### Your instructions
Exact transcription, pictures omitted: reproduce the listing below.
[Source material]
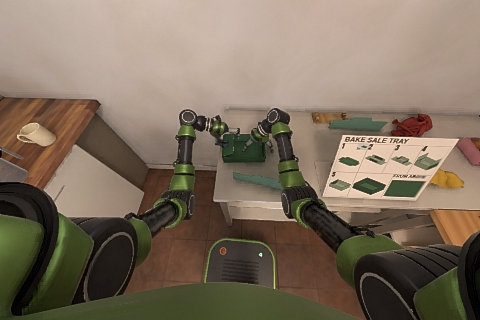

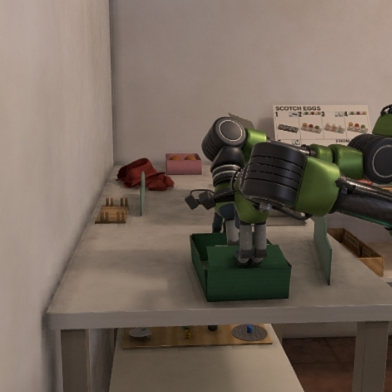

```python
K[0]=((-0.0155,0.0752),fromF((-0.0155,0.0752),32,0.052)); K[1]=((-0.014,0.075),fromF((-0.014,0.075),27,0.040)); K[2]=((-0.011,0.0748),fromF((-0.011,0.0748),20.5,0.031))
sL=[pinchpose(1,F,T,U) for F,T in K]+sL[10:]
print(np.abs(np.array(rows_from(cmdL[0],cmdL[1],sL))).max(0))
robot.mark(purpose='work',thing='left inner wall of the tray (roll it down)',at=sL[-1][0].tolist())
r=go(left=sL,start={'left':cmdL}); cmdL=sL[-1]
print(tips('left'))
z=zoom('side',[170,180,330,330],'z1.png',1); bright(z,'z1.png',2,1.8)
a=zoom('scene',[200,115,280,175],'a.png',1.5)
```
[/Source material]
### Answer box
```python
K[0]=((-0.0155,0.0752),fromF((-0.0155,0.0752),32,0.052)); K[1]=((-0.014,0.075),fromF((-0.014,0.075),27,0.040)); K[2]=((-0.011,0.0748),fromF((-0.011,0.0748),20.5,0.031))
sL=[pinchpose(1,F,T,U) for F,T in K]+sL[10:]
print(np.abs(np.array(rows_from(cmdL[0],cmdL[1],sL))).max(0))
robot.mark(purpose='work',thing='left inner wall of the tray (roll it down)',at=sL[-1][0].tolist())
r=go(left=sL,start={'left':cmdL}); cmdL=sL[-1]
print(tips('left'))
z=zoom('side',[170,180,330,330],'z1.png',1); bright(z,'z1.png',2,1.8)
a=zoom('scene',[200,115,280,175],'a.png',1.5)
```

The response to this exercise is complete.